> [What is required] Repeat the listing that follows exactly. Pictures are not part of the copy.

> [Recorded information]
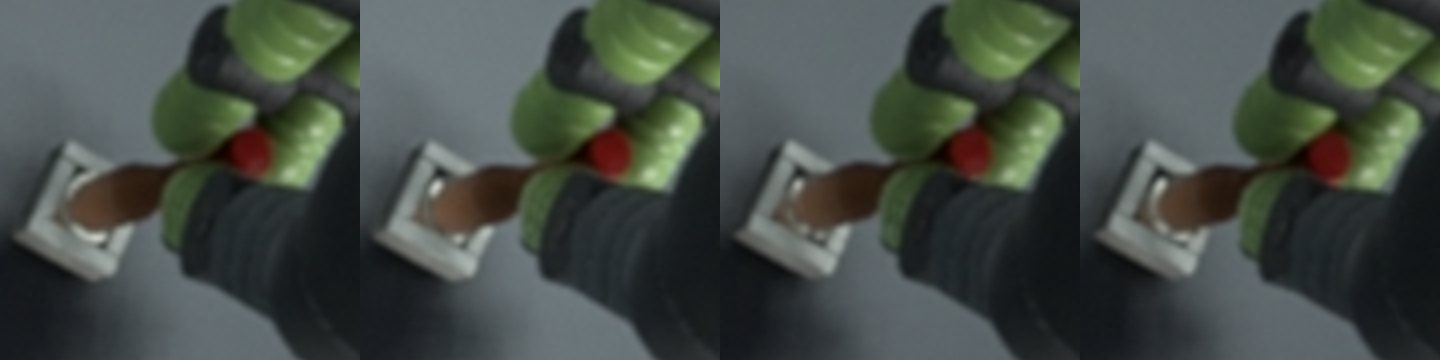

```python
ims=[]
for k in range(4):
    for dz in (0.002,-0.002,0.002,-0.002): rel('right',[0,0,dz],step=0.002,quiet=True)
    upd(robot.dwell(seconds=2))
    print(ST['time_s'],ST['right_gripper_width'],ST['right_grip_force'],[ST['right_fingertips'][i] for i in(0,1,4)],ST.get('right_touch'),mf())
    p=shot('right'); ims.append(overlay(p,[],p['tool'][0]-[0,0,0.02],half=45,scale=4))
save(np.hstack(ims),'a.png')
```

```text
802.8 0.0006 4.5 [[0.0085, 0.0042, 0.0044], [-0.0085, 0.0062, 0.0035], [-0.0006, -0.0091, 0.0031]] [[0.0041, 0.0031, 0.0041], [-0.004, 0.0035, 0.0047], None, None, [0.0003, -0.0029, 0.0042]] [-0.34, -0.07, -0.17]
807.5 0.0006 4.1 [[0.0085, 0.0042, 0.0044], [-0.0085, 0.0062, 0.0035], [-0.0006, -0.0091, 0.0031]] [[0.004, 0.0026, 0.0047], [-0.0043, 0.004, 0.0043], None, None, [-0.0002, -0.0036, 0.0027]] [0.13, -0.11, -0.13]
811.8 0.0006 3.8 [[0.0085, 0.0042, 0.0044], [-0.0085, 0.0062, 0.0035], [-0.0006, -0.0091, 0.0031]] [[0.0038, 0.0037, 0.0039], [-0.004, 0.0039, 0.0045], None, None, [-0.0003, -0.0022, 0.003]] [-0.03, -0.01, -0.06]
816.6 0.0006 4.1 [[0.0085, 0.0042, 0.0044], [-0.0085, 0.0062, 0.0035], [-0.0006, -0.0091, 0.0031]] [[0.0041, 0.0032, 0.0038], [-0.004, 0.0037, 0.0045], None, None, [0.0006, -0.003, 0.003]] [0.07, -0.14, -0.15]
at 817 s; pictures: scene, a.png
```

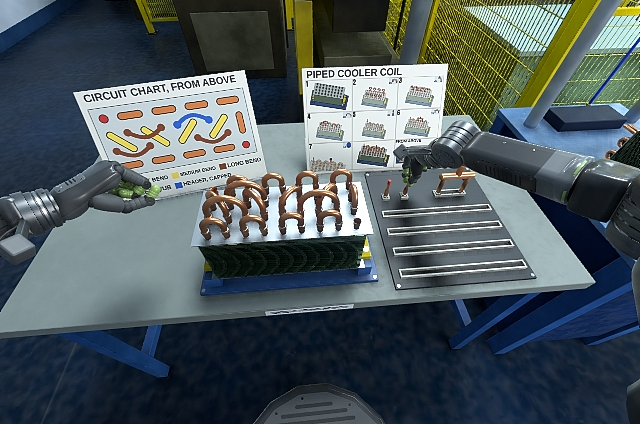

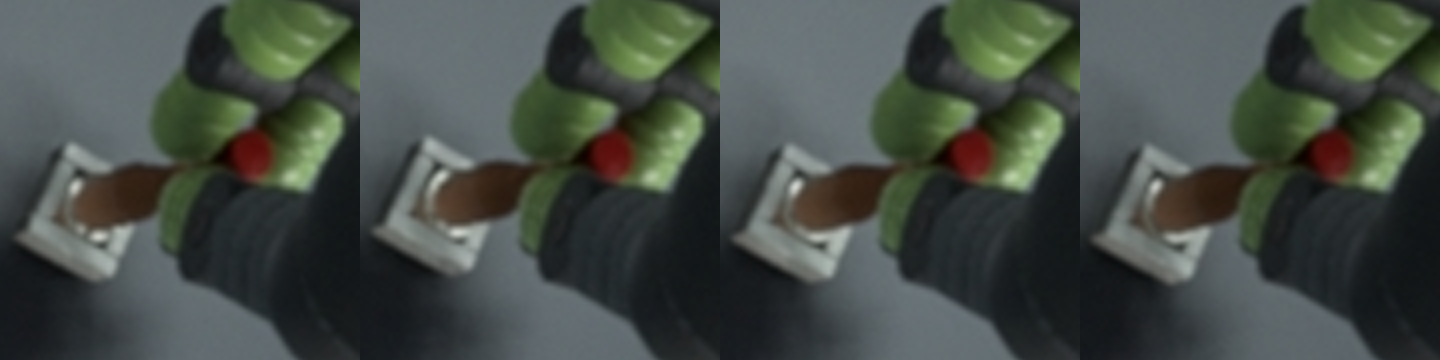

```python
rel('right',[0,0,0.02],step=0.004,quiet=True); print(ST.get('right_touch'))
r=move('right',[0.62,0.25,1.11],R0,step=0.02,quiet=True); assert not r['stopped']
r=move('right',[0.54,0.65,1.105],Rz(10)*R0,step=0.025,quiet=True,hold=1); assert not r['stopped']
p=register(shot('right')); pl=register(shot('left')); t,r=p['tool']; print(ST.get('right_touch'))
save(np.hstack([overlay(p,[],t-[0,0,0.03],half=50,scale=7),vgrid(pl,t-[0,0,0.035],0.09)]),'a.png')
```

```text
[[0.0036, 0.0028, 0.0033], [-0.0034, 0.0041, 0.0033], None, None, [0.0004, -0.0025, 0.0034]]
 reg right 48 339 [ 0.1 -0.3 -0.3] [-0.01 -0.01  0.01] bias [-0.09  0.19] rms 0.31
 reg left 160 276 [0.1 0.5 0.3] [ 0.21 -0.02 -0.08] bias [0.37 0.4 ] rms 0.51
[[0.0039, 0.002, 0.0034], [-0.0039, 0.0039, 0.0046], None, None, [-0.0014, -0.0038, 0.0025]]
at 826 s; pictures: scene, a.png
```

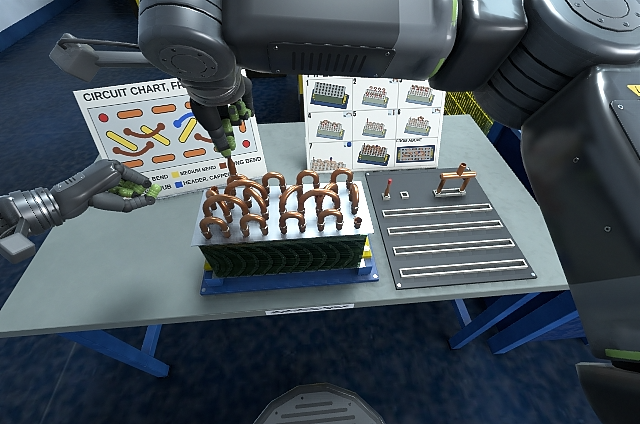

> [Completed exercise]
```python
ims=[]
for k in range(4):
    for dz in (0.002,-0.002,0.002,-0.002): rel('right',[0,0,dz],step=0.002,quiet=True)
    upd(robot.dwell(seconds=2))
    print(ST['time_s'],ST['right_gripper_width'],ST['right_grip_force'],[ST['right_fingertips'][i] for i in(0,1,4)],ST.get('right_touch'),mf())
    p=shot('right'); ims.append(overlay(p,[],p['tool'][0]-[0,0,0.02],half=45,scale=4))
save(np.hstack(ims),'a.png')
```

```text
802.8 0.0006 4.5 [[0.0085, 0.0042, 0.0044], [-0.0085, 0.0062, 0.0035], [-0.0006, -0.0091, 0.0031]] [[0.0041, 0.0031, 0.0041], [-0.004, 0.0035, 0.0047], None, None, [0.0003, -0.0029, 0.0042]] [-0.34, -0.07, -0.17]
807.5 0.0006 4.1 [[0.0085, 0.0042, 0.0044], [-0.0085, 0.0062, 0.0035], [-0.0006, -0.0091, 0.0031]] [[0.004, 0.0026, 0.0047], [-0.0043, 0.004, 0.0043], None, None, [-0.0002, -0.0036, 0.0027]] [0.13, -0.11, -0.13]
811.8 0.0006 3.8 [[0.0085, 0.0042, 0.0044], [-0.0085, 0.0062, 0.0035], [-0.0006, -0.0091, 0.0031]] [[0.0038, 0.0037, 0.0039], [-0.004, 0.0039, 0.0045], None, None, [-0.0003, -0.0022, 0.003]] [-0.03, -0.01, -0.06]
816.6 0.0006 4.1 [[0.0085, 0.0042, 0.0044], [-0.0085, 0.0062, 0.0035], [-0.0006, -0.0091, 0.0031]] [[0.0041, 0.0032, 0.0038], [-0.004, 0.0037, 0.0045], None, None, [0.0006, -0.003, 0.003]] [0.07, -0.14, -0.15]
at 817 s; pictures: scene, a.png
```



```python
rel('right',[0,0,0.02],step=0.004,quiet=True); print(ST.get('right_touch'))
r=move('right',[0.62,0.25,1.11],R0,step=0.02,quiet=True); assert not r['stopped']
r=move('right',[0.54,0.65,1.105],Rz(10)*R0,step=0.025,quiet=True,hold=1); assert not r['stopped']
p=register(shot('right')); pl=register(shot('left')); t,r=p['tool']; print(ST.get('right_touch'))
save(np.hstack([overlay(p,[],t-[0,0,0.03],half=50,scale=7),vgrid(pl,t-[0,0,0.035],0.09)]),'a.png')
```

```text
[[0.0036, 0.0028, 0.0033], [-0.0034, 0.0041, 0.0033], None, None, [0.0004, -0.0025, 0.0034]]
 reg right 48 339 [ 0.1 -0.3 -0.3] [-0.01 -0.01  0.01] bias [-0.09  0.19] rms 0.31
 reg left 160 276 [0.1 0.5 0.3] [ 0.21 -0.02 -0.08] bias [0.37 0.4 ] rms 0.51
[[0.0039, 0.002, 0.0034], [-0.0039, 0.0039, 0.0046], None, None, [-0.0014, -0.0038, 0.0025]]
at 826 s; pictures: scene, a.png
```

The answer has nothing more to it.